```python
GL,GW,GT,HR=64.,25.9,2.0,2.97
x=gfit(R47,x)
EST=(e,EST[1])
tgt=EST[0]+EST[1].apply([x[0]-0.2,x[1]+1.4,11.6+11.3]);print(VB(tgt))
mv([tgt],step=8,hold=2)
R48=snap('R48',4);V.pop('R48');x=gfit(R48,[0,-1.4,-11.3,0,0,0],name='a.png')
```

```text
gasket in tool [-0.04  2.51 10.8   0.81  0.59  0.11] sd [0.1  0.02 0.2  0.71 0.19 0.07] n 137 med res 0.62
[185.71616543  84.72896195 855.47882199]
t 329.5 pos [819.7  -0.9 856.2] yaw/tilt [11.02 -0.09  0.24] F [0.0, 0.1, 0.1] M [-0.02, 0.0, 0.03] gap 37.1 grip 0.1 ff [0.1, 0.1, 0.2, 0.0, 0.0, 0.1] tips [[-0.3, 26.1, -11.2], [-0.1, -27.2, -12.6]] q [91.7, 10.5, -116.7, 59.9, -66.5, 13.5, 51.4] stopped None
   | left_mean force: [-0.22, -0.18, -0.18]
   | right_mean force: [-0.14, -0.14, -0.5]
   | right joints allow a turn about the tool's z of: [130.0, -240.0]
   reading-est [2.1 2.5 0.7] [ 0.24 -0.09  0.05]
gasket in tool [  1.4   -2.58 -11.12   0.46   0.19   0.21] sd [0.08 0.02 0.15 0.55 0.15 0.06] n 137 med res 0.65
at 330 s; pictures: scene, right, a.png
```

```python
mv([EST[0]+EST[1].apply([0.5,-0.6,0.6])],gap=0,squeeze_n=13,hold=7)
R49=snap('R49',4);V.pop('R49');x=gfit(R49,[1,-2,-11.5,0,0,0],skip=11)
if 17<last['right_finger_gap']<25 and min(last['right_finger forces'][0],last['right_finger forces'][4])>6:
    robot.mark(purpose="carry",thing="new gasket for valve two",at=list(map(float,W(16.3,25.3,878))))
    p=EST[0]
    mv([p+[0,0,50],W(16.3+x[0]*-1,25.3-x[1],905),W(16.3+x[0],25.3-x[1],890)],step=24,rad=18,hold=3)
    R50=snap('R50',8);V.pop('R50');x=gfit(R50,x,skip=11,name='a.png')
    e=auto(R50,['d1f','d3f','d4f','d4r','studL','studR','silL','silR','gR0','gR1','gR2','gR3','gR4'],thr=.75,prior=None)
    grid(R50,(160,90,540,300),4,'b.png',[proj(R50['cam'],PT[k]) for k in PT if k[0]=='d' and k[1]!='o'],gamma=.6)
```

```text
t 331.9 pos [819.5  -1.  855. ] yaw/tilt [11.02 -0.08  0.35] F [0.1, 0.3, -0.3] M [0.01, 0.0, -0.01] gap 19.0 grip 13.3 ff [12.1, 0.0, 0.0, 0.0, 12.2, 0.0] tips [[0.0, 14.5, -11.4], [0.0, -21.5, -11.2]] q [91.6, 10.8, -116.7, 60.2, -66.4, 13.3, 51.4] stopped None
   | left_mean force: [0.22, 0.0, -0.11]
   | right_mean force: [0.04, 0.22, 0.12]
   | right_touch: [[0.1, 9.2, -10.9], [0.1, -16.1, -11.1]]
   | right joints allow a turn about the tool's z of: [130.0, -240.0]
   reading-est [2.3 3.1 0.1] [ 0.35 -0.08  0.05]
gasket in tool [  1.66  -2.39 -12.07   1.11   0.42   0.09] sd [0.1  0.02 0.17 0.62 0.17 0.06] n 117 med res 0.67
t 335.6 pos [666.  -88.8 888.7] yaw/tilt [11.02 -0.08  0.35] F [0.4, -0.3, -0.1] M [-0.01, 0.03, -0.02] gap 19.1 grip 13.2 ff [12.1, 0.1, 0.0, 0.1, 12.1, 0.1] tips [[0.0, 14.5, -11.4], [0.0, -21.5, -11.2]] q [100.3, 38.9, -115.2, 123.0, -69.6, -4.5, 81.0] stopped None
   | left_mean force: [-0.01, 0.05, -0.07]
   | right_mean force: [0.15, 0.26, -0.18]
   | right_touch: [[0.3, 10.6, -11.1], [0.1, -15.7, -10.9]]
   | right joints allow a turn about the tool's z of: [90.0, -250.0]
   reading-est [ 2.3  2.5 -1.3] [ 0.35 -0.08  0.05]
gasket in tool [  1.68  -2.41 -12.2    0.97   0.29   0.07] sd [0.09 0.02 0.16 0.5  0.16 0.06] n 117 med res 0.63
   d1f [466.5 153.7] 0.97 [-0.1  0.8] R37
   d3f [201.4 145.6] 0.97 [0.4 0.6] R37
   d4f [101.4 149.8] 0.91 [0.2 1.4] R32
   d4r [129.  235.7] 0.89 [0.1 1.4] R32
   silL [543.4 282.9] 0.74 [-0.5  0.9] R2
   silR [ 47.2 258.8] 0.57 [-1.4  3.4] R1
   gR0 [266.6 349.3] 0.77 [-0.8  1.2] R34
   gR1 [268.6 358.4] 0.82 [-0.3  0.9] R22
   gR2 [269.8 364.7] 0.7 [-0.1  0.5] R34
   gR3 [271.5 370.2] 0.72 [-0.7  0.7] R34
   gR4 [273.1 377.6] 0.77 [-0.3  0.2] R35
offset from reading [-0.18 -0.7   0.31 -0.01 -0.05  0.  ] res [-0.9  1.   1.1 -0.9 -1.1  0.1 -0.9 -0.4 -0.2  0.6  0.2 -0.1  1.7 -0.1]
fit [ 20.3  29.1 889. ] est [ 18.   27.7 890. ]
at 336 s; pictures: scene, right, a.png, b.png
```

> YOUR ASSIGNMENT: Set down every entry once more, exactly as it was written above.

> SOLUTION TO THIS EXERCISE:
```python
GL,GW,GT,HR=64.,25.9,2.0,2.97
x=gfit(R47,x)
EST=(e,EST[1])
tgt=EST[0]+EST[1].apply([x[0]-0.2,x[1]+1.4,11.6+11.3]);print(VB(tgt))
mv([tgt],step=8,hold=2)
R48=snap('R48',4);V.pop('R48');x=gfit(R48,[0,-1.4,-11.3,0,0,0],name='a.png')
```

```text
gasket in tool [-0.04  2.51 10.8   0.81  0.59  0.11] sd [0.1  0.02 0.2  0.71 0.19 0.07] n 137 med res 0.62
[185.71616543  84.72896195 855.47882199]
t 329.5 pos [819.7  -0.9 856.2] yaw/tilt [11.02 -0.09  0.24] F [0.0, 0.1, 0.1] M [-0.02, 0.0, 0.03] gap 37.1 grip 0.1 ff [0.1, 0.1, 0.2, 0.0, 0.0, 0.1] tips [[-0.3, 26.1, -11.2], [-0.1, -27.2, -12.6]] q [91.7, 10.5, -116.7, 59.9, -66.5, 13.5, 51.4] stopped None
   | left_mean force: [-0.22, -0.18, -0.18]
   | right_mean force: [-0.14, -0.14, -0.5]
   | right joints allow a turn about the tool's z of: [130.0, -240.0]
   reading-est [2.1 2.5 0.7] [ 0.24 -0.09  0.05]
gasket in tool [  1.4   -2.58 -11.12   0.46   0.19   0.21] sd [0.08 0.02 0.15 0.55 0.15 0.06] n 137 med res 0.65
at 330 s; pictures: scene, right, a.png
```

```python
mv([EST[0]+EST[1].apply([0.5,-0.6,0.6])],gap=0,squeeze_n=13,hold=7)
R49=snap('R49',4);V.pop('R49');x=gfit(R49,[1,-2,-11.5,0,0,0],skip=11)
if 17<last['right_finger_gap']<25 and min(last['right_finger forces'][0],last['right_finger forces'][4])>6:
    robot.mark(purpose="carry",thing="new gasket for valve two",at=list(map(float,W(16.3,25.3,878))))
    p=EST[0]
    mv([p+[0,0,50],W(16.3+x[0]*-1,25.3-x[1],905),W(16.3+x[0],25.3-x[1],890)],step=24,rad=18,hold=3)
    R50=snap('R50',8);V.pop('R50');x=gfit(R50,x,skip=11,name='a.png')
    e=auto(R50,['d1f','d3f','d4f','d4r','studL','studR','silL','silR','gR0','gR1','gR2','gR3','gR4'],thr=.75,prior=None)
    grid(R50,(160,90,540,300),4,'b.png',[proj(R50['cam'],PT[k]) for k in PT if k[0]=='d' and k[1]!='o'],gamma=.6)
```

```text
t 331.9 pos [819.5  -1.  855. ] yaw/tilt [11.02 -0.08  0.35] F [0.1, 0.3, -0.3] M [0.01, 0.0, -0.01] gap 19.0 grip 13.3 ff [12.1, 0.0, 0.0, 0.0, 12.2, 0.0] tips [[0.0, 14.5, -11.4], [0.0, -21.5, -11.2]] q [91.6, 10.8, -116.7, 60.2, -66.4, 13.3, 51.4] stopped None
   | left_mean force: [0.22, 0.0, -0.11]
   | right_mean force: [0.04, 0.22, 0.12]
   | right_touch: [[0.1, 9.2, -10.9], [0.1, -16.1, -11.1]]
   | right joints allow a turn about the tool's z of: [130.0, -240.0]
   reading-est [2.3 3.1 0.1] [ 0.35 -0.08  0.05]
gasket in tool [  1.66  -2.39 -12.07   1.11   0.42   0.09] sd [0.1  0.02 0.17 0.62 0.17 0.06] n 117 med res 0.67
t 335.6 pos [666.  -88.8 888.7] yaw/tilt [11.02 -0.08  0.35] F [0.4, -0.3, -0.1] M [-0.01, 0.03, -0.02] gap 19.1 grip 13.2 ff [12.1, 0.1, 0.0, 0.1, 12.1, 0.1] tips [[0.0, 14.5, -11.4], [0.0, -21.5, -11.2]] q [100.3, 38.9, -115.2, 123.0, -69.6, -4.5, 81.0] stopped None
   | left_mean force: [-0.01, 0.05, -0.07]
   | right_mean force: [0.15, 0.26, -0.18]
   | right_touch: [[0.3, 10.6, -11.1], [0.1, -15.7, -10.9]]
   | right joints allow a turn about the tool's z of: [90.0, -250.0]
   reading-est [ 2.3  2.5 -1.3] [ 0.35 -0.08  0.05]
gasket in tool [  1.68  -2.41 -12.2    0.97   0.29   0.07] sd [0.09 0.02 0.16 0.5  0.16 0.06] n 117 med res 0.63
   d1f [466.5 153.7] 0.97 [-0.1  0.8] R37
   d3f [201.4 145.6] 0.97 [0.4 0.6] R37
   d4f [101.4 149.8] 0.91 [0.2 1.4] R32
   d4r [129.  235.7] 0.89 [0.1 1.4] R32
   silL [543.4 282.9] 0.74 [-0.5  0.9] R2
   silR [ 47.2 258.8] 0.57 [-1.4  3.4] R1
   gR0 [266.6 349.3] 0.77 [-0.8  1.2] R34
   gR1 [268.6 358.4] 0.82 [-0.3  0.9] R22
   gR2 [269.8 364.7] 0.7 [-0.1  0.5] R34
   gR3 [271.5 370.2] 0.72 [-0.7  0.7] R34
   gR4 [273.1 377.6] 0.77 [-0.3  0.2] R35
offset from reading [-0.18 -0.7   0.31 -0.01 -0.05  0.  ] res [-0.9  1.   1.1 -0.9 -1.1  0.1 -0.9 -0.4 -0.2  0.6  0.2 -0.1  1.7 -0.1]
fit [ 20.3  29.1 889. ] est [ 18.   27.7 890. ]
at 336 s; pictures: scene, right, a.png, b.png
```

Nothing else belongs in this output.